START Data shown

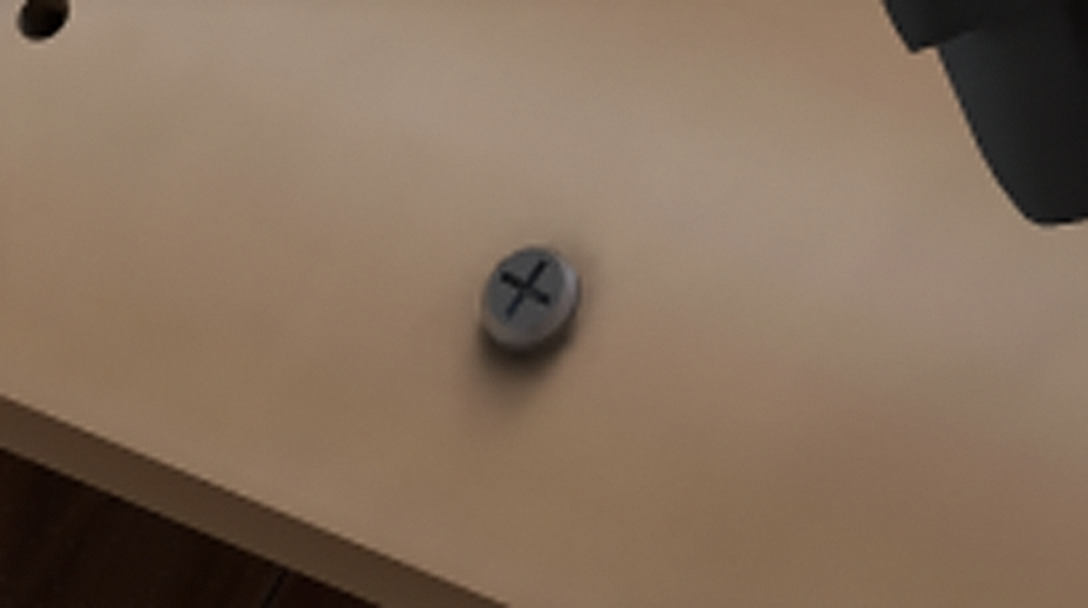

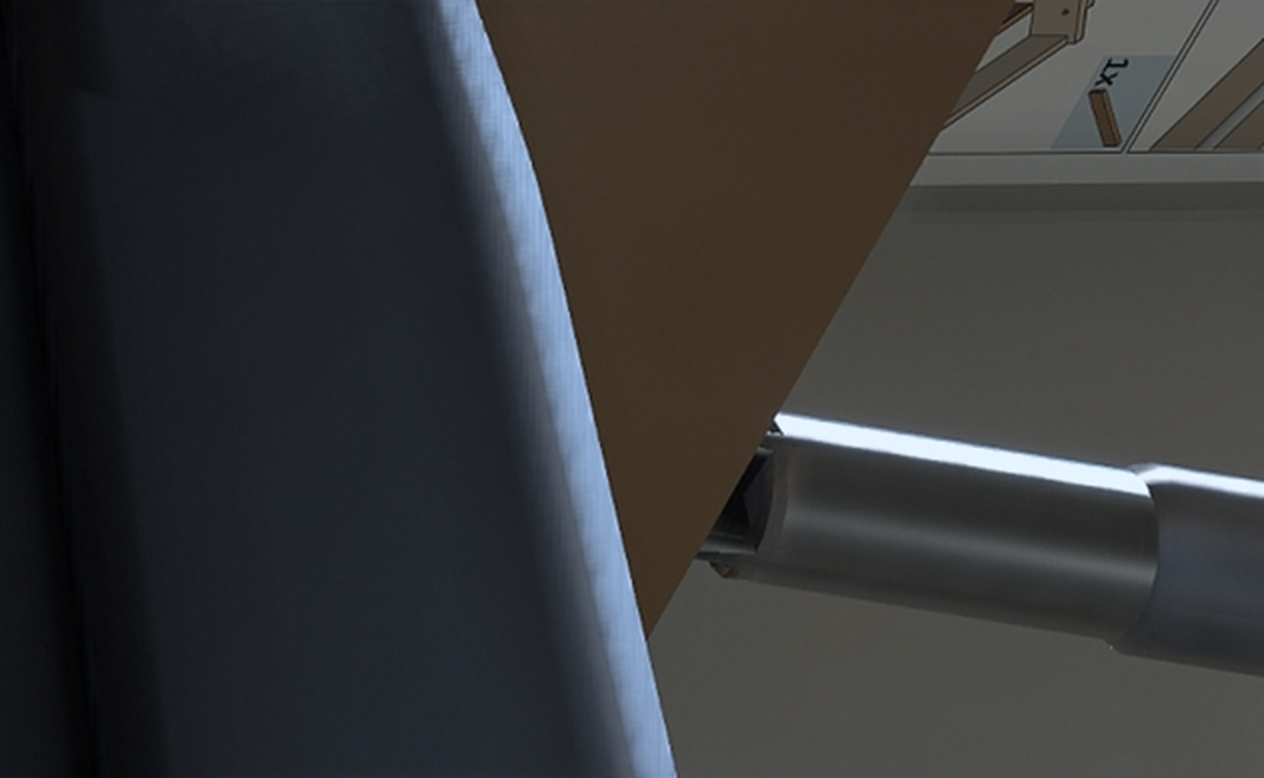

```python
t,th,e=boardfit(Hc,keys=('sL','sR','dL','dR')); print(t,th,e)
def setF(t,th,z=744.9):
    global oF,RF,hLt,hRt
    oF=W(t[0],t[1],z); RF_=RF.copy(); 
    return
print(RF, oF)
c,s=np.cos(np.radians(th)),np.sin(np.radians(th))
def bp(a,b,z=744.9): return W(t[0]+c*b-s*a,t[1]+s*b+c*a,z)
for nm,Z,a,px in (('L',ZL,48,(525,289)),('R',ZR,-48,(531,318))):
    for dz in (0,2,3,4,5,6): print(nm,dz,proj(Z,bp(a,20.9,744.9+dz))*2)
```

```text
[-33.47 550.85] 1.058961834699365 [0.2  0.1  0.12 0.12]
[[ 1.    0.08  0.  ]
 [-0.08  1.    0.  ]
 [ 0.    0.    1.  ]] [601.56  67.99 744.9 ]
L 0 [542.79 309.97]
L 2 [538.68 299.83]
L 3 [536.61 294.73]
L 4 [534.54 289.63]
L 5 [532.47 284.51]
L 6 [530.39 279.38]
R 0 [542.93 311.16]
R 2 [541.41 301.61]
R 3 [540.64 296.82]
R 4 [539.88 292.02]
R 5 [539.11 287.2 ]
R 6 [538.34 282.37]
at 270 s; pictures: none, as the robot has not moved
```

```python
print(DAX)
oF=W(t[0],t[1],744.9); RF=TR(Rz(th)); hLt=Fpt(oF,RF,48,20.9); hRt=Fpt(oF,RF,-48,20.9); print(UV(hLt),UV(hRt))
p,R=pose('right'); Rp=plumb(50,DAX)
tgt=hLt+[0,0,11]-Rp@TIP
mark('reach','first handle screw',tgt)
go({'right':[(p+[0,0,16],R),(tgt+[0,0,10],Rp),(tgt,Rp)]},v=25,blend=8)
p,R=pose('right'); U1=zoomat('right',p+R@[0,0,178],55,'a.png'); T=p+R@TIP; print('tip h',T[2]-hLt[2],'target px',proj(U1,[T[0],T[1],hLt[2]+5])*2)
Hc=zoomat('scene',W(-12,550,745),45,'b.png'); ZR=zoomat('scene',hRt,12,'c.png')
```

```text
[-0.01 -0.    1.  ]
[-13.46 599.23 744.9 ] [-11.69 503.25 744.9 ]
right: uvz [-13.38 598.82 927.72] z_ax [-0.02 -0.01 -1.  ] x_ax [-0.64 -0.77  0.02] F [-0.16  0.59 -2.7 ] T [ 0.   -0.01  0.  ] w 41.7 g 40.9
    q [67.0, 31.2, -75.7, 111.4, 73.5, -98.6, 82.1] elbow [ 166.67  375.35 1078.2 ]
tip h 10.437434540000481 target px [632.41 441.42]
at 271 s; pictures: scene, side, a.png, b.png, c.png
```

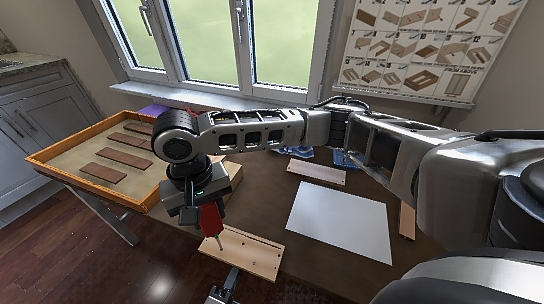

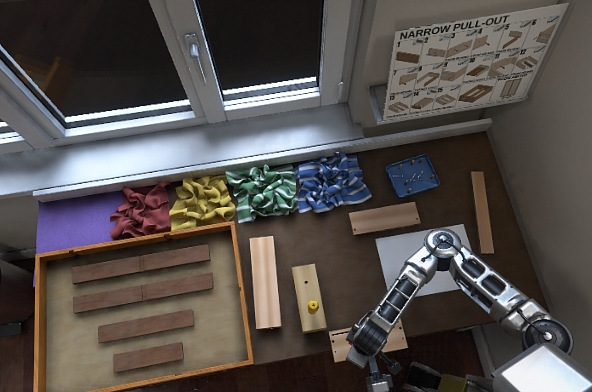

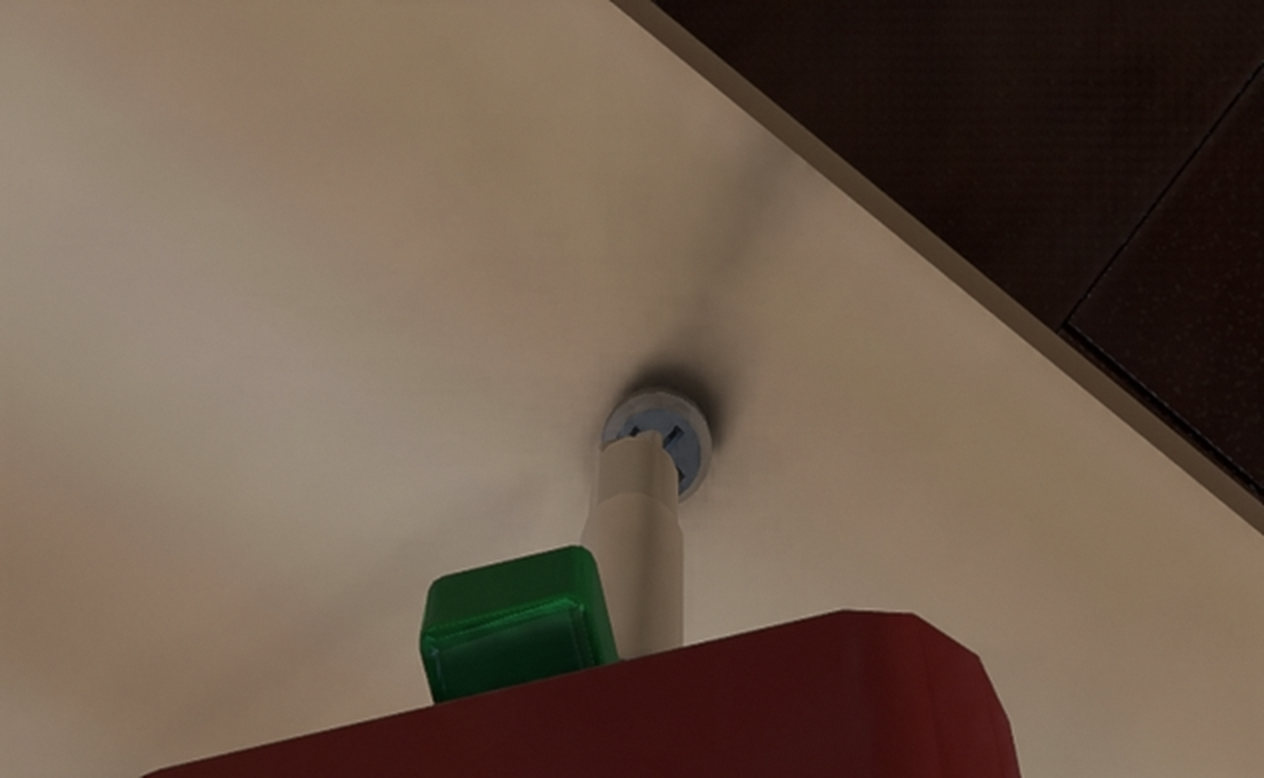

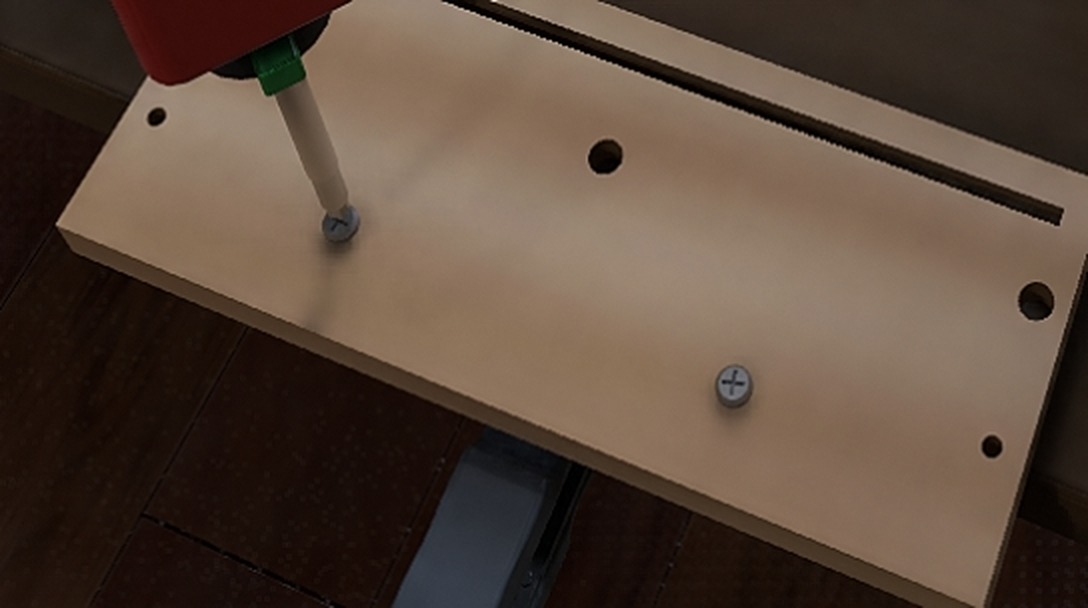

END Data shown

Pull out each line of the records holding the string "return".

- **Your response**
    return
def bp(a,b,z=744.9): return W(t[0]+c*b-s*a,t[1]+s*b+c*a,z)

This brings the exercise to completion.